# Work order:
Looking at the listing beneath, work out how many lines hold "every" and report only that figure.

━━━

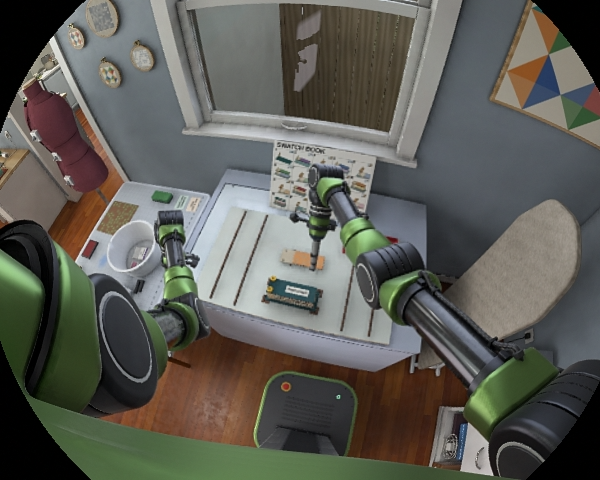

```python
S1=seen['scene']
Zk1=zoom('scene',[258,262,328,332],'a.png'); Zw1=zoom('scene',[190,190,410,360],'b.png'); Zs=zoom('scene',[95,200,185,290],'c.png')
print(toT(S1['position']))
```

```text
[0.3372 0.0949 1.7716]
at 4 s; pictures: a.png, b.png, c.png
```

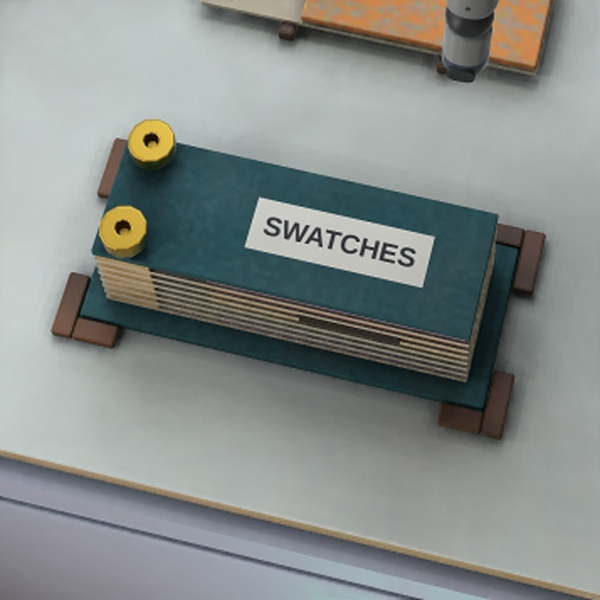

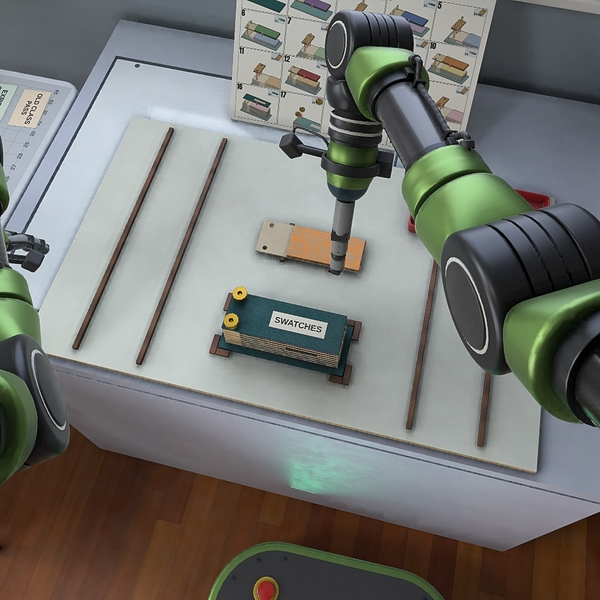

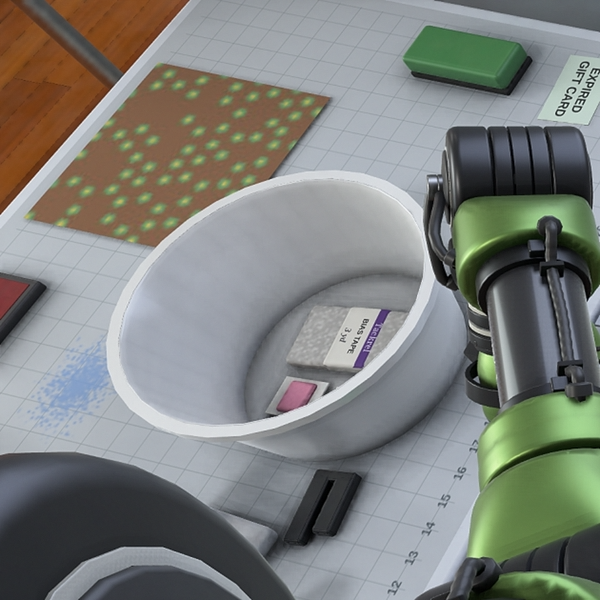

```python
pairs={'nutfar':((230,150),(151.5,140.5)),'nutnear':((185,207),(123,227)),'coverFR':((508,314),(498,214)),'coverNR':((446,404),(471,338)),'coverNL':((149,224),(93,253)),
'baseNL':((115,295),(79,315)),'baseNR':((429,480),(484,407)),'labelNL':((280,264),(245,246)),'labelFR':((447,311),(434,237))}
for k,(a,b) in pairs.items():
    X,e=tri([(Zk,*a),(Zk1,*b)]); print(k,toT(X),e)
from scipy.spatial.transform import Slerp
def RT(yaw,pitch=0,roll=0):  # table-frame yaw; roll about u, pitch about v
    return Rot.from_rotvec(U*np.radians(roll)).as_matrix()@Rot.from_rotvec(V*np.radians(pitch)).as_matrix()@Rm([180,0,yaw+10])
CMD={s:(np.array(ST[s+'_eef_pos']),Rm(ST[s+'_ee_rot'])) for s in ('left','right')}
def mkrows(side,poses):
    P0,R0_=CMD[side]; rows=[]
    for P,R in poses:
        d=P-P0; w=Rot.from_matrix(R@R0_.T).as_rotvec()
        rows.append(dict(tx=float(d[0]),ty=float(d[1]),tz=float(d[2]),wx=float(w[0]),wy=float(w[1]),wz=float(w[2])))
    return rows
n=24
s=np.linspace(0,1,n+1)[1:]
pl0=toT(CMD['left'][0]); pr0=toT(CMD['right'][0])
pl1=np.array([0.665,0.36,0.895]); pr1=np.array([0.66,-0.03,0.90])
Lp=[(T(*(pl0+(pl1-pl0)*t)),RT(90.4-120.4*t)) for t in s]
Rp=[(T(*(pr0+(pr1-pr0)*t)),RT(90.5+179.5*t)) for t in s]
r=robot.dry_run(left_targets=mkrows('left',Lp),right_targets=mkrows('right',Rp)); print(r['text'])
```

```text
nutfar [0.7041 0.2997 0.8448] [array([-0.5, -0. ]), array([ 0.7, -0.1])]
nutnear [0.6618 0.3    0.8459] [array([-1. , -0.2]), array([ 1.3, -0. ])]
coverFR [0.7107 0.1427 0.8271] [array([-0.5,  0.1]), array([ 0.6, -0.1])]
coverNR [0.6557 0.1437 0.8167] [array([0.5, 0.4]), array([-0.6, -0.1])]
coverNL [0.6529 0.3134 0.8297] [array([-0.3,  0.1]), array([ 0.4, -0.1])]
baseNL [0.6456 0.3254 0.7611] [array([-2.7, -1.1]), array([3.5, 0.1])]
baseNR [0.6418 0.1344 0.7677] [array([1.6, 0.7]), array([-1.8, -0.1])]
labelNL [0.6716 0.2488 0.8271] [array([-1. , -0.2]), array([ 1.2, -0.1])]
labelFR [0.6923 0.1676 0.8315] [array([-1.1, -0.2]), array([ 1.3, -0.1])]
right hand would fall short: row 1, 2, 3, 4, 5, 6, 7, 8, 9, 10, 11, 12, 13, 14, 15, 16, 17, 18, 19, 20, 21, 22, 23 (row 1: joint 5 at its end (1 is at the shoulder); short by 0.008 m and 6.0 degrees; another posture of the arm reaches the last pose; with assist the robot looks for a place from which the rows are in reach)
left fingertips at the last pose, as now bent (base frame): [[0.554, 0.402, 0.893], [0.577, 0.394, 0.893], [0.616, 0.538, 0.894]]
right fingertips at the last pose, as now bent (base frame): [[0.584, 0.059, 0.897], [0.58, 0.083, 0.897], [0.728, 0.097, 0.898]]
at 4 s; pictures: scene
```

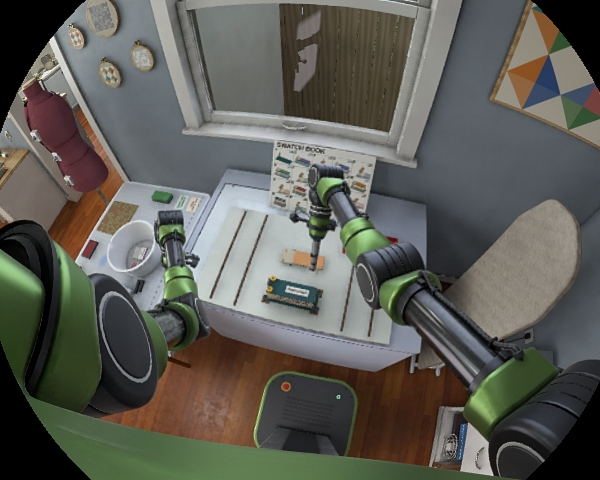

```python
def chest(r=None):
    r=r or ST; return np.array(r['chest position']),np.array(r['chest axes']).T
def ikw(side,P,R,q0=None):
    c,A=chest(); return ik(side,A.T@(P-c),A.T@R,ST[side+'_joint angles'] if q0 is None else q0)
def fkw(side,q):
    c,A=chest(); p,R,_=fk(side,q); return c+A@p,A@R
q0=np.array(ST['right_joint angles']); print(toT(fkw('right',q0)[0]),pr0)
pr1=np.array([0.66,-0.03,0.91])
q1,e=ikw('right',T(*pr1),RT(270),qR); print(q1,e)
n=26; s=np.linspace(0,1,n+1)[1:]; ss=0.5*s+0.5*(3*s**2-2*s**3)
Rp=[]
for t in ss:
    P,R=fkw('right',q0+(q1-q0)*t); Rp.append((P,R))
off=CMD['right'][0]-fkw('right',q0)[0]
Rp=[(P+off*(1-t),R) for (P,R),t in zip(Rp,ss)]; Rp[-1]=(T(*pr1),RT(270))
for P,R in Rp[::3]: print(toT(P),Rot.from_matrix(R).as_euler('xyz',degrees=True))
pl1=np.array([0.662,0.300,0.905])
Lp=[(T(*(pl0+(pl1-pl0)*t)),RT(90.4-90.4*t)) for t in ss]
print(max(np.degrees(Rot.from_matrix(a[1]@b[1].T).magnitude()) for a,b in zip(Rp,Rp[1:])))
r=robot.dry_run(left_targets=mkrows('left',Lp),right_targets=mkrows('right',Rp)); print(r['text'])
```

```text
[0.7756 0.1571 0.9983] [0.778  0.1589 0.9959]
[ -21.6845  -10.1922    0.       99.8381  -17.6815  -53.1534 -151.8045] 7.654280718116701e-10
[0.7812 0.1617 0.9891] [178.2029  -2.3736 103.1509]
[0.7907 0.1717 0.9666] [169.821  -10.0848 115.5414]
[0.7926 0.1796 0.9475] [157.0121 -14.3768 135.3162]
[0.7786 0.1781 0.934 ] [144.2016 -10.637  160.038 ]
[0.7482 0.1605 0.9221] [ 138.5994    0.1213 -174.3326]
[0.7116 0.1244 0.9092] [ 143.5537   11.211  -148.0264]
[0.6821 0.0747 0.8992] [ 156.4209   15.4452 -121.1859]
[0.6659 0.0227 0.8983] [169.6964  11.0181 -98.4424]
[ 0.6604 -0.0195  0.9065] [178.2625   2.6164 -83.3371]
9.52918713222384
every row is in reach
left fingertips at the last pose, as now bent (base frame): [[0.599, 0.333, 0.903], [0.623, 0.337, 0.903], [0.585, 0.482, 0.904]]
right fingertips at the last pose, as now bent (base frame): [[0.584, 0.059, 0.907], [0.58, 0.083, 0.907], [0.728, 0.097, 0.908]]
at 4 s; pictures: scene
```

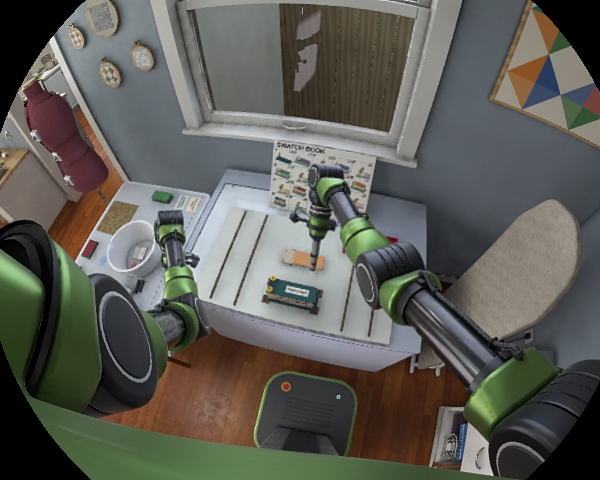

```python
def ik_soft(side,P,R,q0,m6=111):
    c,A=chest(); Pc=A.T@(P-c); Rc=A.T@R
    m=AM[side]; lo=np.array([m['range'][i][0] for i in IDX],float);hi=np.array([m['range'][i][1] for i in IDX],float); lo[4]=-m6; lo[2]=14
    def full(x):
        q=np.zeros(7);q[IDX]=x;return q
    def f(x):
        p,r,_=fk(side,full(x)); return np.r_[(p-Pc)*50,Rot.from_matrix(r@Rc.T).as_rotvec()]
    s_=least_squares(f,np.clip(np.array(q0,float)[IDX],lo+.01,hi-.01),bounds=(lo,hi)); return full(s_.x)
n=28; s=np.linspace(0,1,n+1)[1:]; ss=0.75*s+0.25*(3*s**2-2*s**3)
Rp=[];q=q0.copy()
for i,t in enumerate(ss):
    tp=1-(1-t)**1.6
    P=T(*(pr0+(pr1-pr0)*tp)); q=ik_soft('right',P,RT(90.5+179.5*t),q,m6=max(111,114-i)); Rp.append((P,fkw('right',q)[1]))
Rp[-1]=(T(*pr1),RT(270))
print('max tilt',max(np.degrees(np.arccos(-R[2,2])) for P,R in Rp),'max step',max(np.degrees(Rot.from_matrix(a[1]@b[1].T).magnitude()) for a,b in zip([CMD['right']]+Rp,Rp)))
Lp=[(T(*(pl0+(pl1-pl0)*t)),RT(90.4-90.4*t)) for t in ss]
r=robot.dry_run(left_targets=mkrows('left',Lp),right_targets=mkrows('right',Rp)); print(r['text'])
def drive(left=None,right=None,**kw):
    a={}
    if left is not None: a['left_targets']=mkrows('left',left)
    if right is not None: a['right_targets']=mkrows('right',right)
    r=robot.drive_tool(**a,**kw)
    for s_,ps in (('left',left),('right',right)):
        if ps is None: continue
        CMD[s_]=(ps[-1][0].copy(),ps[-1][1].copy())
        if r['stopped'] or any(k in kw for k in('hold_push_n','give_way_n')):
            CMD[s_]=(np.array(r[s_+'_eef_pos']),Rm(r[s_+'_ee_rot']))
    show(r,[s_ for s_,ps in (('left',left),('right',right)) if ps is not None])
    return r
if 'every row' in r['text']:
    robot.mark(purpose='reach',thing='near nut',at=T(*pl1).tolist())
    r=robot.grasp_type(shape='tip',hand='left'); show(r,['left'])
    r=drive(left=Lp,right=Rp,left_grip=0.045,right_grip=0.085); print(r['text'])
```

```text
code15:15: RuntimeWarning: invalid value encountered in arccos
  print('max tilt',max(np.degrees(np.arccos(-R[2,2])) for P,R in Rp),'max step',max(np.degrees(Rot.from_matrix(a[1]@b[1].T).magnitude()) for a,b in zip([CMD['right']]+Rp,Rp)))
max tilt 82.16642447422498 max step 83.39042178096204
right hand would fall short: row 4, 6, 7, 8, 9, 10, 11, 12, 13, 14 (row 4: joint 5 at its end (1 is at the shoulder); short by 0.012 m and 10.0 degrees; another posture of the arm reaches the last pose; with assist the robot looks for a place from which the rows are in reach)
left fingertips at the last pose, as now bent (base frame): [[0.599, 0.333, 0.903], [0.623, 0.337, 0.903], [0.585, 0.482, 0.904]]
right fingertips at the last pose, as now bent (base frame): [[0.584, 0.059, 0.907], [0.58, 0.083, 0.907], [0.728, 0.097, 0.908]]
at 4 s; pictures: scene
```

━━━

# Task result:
2